Tytuł oryginału: Resistance
Dotychczas czytałam tylko jedną książkę Anity Shreve ,,Wyznanie". Wtedy zaskoczył mnie mocny psychologiczny i obyczajowy wydźwięk powieści. Przyznaję, że czegoś podobnego spodziewałam się i tym razem, szczególnie, że autorka przeniosła fabułę do czasów II wojny światowej.
,,Skradziony czas" koncentruje się na maleńkim skrawku okupowanej Belgii, gdzie rozbija się amerykański bombowiec. Jeden z rannych żołnierzy trafia do domu Claire i Henri'ego. Tam ukrywany jest przed Niemcami. Splot wydarzeń sprawia, że Henri zostawia żonę a sam musi uciekać przed okupantem. Wtedy między młodą Belgijką a Amerykaninem rozwija się romans od początku pozbawiony przyszłości.

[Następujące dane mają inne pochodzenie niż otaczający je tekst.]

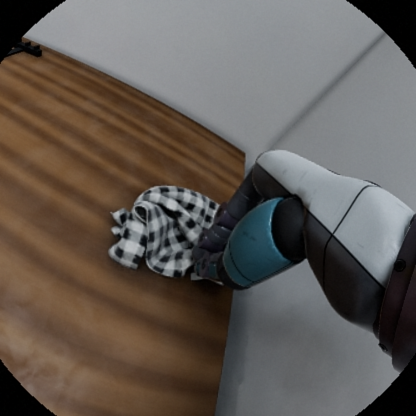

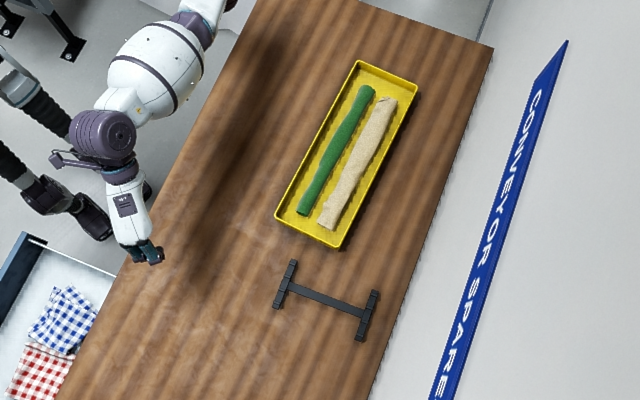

Powieść ma bardzo mocno skoncentrowaną formę. Zaledwie jeden główny wątek - rodzące się uczucie między Claire i Tedem. Wyraźnie za to rysuje się tło - czasy niemieckiej okupacji, działalność ruchu oporu, represje ale przede wszystkim trudne codzienne życie. Autorka dała posmakować wszystkiego dzięki zaledwie jednemu wojennemu epizodowi. Buduje bardzo subiektywny i personalny obraz okupacji.

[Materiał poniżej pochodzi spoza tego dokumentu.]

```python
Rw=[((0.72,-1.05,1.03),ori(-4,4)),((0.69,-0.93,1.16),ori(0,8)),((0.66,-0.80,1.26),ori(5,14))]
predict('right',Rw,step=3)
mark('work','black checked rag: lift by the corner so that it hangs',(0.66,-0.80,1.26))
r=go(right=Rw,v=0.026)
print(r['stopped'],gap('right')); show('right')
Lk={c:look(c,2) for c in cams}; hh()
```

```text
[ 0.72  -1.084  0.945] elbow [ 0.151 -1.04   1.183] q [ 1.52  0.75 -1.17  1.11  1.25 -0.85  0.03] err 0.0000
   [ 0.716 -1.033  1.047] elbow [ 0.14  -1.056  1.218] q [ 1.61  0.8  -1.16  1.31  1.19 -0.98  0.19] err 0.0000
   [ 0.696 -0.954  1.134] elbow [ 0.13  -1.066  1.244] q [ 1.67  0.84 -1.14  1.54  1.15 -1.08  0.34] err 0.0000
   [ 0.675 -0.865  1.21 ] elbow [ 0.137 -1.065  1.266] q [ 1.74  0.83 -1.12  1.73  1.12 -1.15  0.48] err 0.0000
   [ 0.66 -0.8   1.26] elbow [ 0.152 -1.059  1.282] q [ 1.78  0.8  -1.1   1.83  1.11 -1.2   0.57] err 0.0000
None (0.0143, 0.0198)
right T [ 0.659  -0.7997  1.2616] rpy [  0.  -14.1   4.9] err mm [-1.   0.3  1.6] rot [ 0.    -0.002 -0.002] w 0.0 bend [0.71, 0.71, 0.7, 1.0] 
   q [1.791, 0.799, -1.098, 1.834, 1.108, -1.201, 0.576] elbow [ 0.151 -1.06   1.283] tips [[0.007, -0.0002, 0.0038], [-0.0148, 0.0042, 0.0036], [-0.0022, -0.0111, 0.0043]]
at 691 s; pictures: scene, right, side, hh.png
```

Daleko tej powieści do innych książek, których akcja toczy się w czasie II wojny światowej. Za mało się danych historycznych, realiów wojennych czy opowieści o ludziach. Brakło też pogłębienia psychologicznego, które zainteresowało by fabułą. Dosyć przewidywalny przebieg akcji lekko rozczarowuje. Do końca nie doczekałam się na coś co mogłoby wyróżnić z tłumu podobnych akurat ten tytuł.
Ja czytałam 'Żonę pilota'. Bardzo ciekawa była. Może nie wyjątkowa, ale treść przemawiała do emocji czytelniczych.